I spent my time driving back and forth to the hospital (15 miles one way), bathing and shaving him because they had a full house of even sicker people than him, and they never seemed to get around to bathing him. I
Ian arrived Thursday (YAY IAN!) to aid and abet his old mother. He did the driving after that, and once we had Tony home Ian started some reno work which we've wanted to do for a long time.
The person or persons unknown who decided it was a good idea to put a banquette in an RV kitchen had never tried to use one. They are impossible to get in and out of, horribly uncomfortable and take up huge amounts of space. The slight amount of storage they offer is difficult to get at under any circumstance, especially with the eager "assistance" of a large cat who wants to explore any open space he is not usually able to get into.

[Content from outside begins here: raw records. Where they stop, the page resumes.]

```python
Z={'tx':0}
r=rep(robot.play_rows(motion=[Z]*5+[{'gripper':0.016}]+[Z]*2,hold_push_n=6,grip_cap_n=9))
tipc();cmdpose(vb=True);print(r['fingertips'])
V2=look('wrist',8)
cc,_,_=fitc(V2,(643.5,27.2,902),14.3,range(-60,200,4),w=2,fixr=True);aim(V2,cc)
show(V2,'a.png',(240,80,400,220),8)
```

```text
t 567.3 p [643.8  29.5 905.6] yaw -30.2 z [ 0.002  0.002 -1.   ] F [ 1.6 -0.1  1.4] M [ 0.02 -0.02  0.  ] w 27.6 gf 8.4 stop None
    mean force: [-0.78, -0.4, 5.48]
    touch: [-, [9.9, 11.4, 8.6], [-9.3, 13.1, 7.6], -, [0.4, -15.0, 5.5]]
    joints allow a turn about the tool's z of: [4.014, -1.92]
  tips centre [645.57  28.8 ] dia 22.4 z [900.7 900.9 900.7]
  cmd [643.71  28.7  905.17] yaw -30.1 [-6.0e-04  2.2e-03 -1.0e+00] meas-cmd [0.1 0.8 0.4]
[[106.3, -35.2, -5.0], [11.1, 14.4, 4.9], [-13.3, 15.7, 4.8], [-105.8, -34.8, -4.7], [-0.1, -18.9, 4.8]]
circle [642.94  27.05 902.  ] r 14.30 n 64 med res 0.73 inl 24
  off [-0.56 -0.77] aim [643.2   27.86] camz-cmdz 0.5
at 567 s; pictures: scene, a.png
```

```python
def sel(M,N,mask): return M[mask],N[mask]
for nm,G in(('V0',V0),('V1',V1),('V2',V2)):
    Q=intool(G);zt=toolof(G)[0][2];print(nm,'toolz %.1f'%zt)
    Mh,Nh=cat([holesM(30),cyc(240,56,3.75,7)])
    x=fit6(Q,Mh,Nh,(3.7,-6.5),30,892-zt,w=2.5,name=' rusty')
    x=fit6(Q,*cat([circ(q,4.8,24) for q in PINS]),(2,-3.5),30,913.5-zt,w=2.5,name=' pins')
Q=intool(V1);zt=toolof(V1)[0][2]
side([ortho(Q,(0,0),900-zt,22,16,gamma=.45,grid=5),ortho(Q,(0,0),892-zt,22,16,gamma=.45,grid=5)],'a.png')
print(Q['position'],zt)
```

So, Ian did his old mother a world of good by ripping out the banquette table and benches. This left a large (by RV standards) open area. I sketched up a cupboard and shelving unit that would stretch along the now empty wall, and while I painted the wall white he started carpentering. Unfortunately he ran out of time before he got the moldings and doors on, but I think I can get the moldings cut and on. The doors will have to wait 'til his next visit.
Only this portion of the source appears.